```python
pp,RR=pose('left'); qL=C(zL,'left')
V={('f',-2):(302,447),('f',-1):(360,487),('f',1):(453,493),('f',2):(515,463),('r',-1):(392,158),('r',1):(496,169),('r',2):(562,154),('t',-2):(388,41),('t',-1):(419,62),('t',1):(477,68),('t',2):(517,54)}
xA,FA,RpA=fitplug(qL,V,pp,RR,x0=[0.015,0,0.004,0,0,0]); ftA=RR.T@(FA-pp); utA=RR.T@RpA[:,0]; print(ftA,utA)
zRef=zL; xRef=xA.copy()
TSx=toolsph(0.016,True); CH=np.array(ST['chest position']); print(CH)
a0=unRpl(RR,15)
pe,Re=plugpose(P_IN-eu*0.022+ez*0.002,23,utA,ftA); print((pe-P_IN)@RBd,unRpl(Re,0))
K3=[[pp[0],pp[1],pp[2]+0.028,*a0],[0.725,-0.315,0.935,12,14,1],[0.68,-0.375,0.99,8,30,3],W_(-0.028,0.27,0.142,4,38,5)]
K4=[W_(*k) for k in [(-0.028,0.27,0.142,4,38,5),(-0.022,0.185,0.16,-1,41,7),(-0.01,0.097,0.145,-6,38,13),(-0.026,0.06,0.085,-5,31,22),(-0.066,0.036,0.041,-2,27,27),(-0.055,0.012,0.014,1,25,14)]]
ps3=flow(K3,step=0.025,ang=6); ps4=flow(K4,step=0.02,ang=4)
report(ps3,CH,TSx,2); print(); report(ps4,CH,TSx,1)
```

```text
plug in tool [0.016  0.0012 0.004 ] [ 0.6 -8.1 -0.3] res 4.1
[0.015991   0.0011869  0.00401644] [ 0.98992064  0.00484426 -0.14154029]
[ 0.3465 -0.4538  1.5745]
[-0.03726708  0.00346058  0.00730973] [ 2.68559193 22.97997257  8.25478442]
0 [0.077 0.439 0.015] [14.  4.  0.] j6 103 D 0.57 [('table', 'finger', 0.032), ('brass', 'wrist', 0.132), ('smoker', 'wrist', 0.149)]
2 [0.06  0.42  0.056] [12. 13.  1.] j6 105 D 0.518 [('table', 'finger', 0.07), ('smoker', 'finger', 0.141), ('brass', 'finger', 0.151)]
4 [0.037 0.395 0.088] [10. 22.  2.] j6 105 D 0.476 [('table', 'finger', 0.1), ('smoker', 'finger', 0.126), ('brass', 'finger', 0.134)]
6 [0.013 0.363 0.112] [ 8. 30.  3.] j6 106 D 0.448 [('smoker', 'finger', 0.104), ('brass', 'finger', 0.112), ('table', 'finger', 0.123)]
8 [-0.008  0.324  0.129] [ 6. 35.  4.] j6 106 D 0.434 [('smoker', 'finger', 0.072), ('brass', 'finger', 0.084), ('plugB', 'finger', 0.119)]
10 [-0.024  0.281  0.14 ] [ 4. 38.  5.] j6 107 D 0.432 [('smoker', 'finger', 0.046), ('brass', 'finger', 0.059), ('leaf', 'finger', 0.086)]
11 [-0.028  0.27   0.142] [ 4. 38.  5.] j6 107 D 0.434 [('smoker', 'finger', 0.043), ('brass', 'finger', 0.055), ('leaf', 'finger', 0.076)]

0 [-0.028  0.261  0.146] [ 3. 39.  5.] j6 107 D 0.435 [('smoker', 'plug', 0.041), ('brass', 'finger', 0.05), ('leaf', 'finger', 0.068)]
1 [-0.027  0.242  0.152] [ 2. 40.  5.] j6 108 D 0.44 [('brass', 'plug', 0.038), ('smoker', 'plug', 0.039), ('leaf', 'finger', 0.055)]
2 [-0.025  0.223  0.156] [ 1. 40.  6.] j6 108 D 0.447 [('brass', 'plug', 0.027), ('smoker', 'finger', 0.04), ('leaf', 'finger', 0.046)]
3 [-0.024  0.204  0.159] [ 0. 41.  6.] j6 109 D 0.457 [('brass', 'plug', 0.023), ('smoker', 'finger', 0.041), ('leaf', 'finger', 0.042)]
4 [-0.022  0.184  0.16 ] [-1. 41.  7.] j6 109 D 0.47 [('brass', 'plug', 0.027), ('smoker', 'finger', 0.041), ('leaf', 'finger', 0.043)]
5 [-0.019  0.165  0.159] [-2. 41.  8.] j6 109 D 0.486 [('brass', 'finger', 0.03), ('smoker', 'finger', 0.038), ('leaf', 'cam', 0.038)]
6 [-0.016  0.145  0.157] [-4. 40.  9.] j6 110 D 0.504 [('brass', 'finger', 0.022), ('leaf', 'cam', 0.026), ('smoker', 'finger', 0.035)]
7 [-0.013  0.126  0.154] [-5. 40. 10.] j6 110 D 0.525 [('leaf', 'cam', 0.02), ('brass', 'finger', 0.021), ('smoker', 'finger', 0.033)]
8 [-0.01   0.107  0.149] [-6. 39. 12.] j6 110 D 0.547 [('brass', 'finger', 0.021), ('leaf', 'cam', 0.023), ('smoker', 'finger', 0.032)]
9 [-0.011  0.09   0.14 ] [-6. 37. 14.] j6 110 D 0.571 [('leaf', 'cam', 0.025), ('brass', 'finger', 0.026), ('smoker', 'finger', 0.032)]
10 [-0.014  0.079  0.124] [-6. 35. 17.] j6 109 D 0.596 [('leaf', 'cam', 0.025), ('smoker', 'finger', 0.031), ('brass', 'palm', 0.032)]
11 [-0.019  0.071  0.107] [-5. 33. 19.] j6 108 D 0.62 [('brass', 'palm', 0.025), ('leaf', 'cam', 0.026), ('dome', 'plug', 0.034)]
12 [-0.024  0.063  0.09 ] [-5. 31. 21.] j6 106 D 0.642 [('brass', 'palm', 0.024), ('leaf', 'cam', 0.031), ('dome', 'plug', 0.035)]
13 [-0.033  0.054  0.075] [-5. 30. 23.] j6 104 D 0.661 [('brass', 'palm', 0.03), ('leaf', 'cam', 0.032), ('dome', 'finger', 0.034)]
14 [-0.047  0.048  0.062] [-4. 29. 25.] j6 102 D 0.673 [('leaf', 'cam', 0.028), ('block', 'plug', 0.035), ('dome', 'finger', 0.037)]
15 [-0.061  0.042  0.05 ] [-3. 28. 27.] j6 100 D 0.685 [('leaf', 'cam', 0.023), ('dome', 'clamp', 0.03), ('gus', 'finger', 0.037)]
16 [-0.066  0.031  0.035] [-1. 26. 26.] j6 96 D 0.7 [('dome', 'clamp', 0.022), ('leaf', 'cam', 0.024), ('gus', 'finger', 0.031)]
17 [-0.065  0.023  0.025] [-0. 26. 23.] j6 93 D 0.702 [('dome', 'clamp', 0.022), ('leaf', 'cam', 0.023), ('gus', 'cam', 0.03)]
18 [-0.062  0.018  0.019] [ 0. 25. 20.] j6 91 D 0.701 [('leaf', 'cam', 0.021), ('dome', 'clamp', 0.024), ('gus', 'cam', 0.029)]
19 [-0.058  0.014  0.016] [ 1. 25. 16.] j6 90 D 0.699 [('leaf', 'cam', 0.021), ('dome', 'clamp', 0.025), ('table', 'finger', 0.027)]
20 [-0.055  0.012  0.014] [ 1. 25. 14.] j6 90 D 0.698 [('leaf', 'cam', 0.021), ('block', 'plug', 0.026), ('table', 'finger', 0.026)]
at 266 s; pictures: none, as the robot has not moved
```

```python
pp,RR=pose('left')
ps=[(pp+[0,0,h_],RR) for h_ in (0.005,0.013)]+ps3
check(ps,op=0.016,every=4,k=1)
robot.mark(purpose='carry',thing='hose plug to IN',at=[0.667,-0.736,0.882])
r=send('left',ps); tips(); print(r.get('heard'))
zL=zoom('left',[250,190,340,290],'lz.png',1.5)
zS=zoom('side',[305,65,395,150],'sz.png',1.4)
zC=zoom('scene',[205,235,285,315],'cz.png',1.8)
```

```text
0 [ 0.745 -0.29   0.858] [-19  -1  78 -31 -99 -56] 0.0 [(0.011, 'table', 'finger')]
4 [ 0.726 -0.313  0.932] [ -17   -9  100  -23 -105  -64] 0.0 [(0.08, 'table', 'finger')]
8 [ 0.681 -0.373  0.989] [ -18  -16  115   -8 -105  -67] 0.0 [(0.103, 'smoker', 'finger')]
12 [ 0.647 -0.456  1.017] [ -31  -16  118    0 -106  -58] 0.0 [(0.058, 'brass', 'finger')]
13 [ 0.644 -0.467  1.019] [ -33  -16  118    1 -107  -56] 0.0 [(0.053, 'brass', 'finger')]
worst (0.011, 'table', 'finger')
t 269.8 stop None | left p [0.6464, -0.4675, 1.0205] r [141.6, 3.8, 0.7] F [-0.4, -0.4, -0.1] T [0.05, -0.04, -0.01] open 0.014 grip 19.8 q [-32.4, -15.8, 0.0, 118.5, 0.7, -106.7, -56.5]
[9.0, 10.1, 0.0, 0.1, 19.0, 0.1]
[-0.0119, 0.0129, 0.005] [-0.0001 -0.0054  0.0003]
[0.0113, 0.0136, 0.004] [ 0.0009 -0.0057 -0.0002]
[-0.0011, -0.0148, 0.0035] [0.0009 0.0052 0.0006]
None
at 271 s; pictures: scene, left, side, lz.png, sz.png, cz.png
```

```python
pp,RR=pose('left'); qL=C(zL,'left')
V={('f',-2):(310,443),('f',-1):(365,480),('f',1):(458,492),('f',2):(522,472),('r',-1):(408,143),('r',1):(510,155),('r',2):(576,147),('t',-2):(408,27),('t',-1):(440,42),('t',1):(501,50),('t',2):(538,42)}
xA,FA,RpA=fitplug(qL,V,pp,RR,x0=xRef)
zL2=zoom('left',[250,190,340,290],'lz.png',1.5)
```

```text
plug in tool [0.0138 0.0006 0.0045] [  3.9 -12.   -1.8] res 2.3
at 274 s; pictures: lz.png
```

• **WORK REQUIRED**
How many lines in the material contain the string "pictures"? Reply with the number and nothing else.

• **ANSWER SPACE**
3